CRÍTICA | IT FOLLOWS
Opinión
Texto en el que el autor aboga por ideas y saca conclusiones basadas en su interpretación de hechos y datos

Intoxicando la mirada

Aquí la pantalla es como la puerta imaginada por Saki: una ventana que intoxica nuestra mirada

Un fotograma de 'It follows'.
Un fotograma de 'It follows'.

En La puerta abierta, magistral relato de Saki, la tendencia de una niña a las fabulaciones improvisadas convertía el espacio enmarcado por una puerta en un umbral donde, a los ojos de un incauto, lo cotidiano mudaba en pavoroso.
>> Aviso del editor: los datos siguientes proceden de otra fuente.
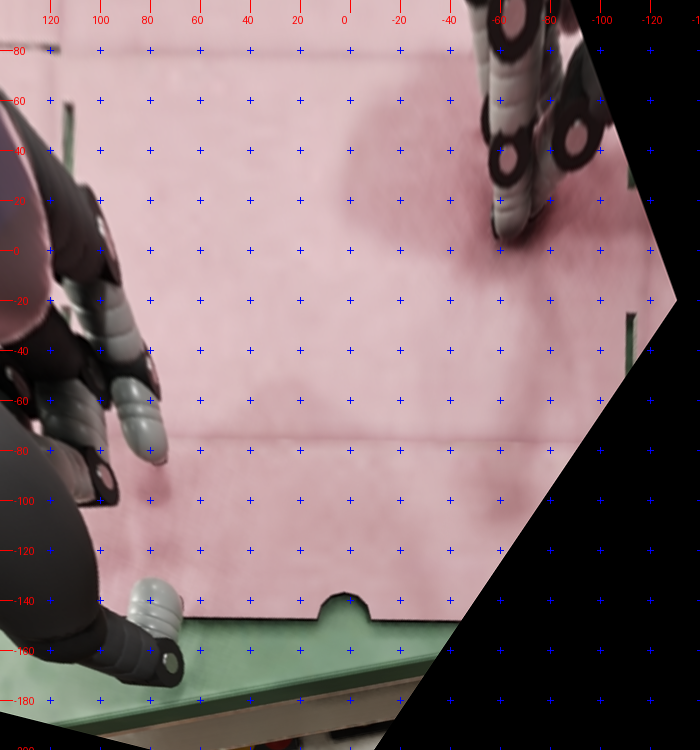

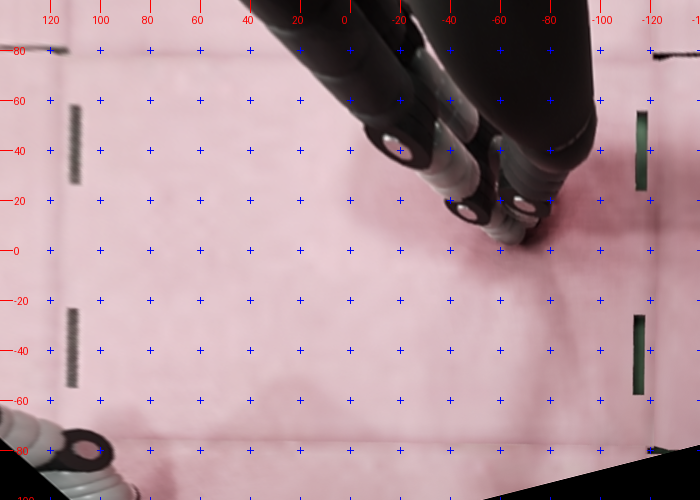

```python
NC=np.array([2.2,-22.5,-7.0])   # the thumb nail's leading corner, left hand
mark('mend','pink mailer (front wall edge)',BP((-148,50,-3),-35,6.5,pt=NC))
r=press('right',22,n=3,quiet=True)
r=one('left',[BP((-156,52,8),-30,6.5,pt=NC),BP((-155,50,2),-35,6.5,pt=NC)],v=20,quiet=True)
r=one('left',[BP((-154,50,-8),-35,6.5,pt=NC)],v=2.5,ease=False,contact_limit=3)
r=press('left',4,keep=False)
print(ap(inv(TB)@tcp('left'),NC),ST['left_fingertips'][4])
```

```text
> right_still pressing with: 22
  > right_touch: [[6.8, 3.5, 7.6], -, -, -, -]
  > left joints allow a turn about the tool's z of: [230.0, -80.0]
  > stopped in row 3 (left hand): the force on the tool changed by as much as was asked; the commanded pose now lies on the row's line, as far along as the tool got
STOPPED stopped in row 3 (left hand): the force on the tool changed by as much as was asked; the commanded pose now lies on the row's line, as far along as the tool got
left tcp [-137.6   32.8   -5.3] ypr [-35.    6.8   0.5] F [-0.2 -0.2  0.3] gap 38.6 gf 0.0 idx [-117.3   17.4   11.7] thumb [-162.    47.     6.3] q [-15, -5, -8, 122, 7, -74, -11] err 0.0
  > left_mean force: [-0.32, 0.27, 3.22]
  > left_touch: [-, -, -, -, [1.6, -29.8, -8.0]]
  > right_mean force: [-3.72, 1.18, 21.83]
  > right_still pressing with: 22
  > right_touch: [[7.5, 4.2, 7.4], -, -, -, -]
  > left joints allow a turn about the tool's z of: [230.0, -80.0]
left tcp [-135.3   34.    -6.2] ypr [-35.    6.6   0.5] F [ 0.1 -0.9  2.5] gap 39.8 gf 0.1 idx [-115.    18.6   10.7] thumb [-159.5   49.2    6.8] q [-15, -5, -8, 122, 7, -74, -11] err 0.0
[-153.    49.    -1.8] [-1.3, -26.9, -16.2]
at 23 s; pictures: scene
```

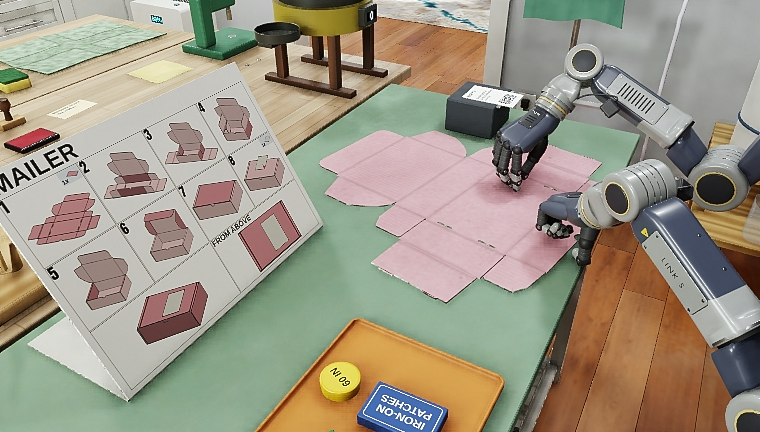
Algo parecido hace David Robert Mitchell al sentar la premisa de It Follows. Su planteamiento lleva consigo un gratificante punto de renovación formal: la reivindicación del plano general extremo como instrumento para provocar inquietud y romper con las inercias expresivas de un género más dado a encerrar a sus personajes en planos claustrofóbicos con control efectista del fuera de campo. Aquí la pantalla es como la puerta imaginada por Saki: una ventana que intoxica nuestra mirada, recurso que transforma radicalmente la manera en que el espectador contempla una película de terror puro, desnudísima y, al mismo tiempo, tan susceptible de ser sometida a lecturas sesudas que no cuesta imaginarse a un Slavoj Zizek con los dientes (lacanianos) muy largos tras la proyección.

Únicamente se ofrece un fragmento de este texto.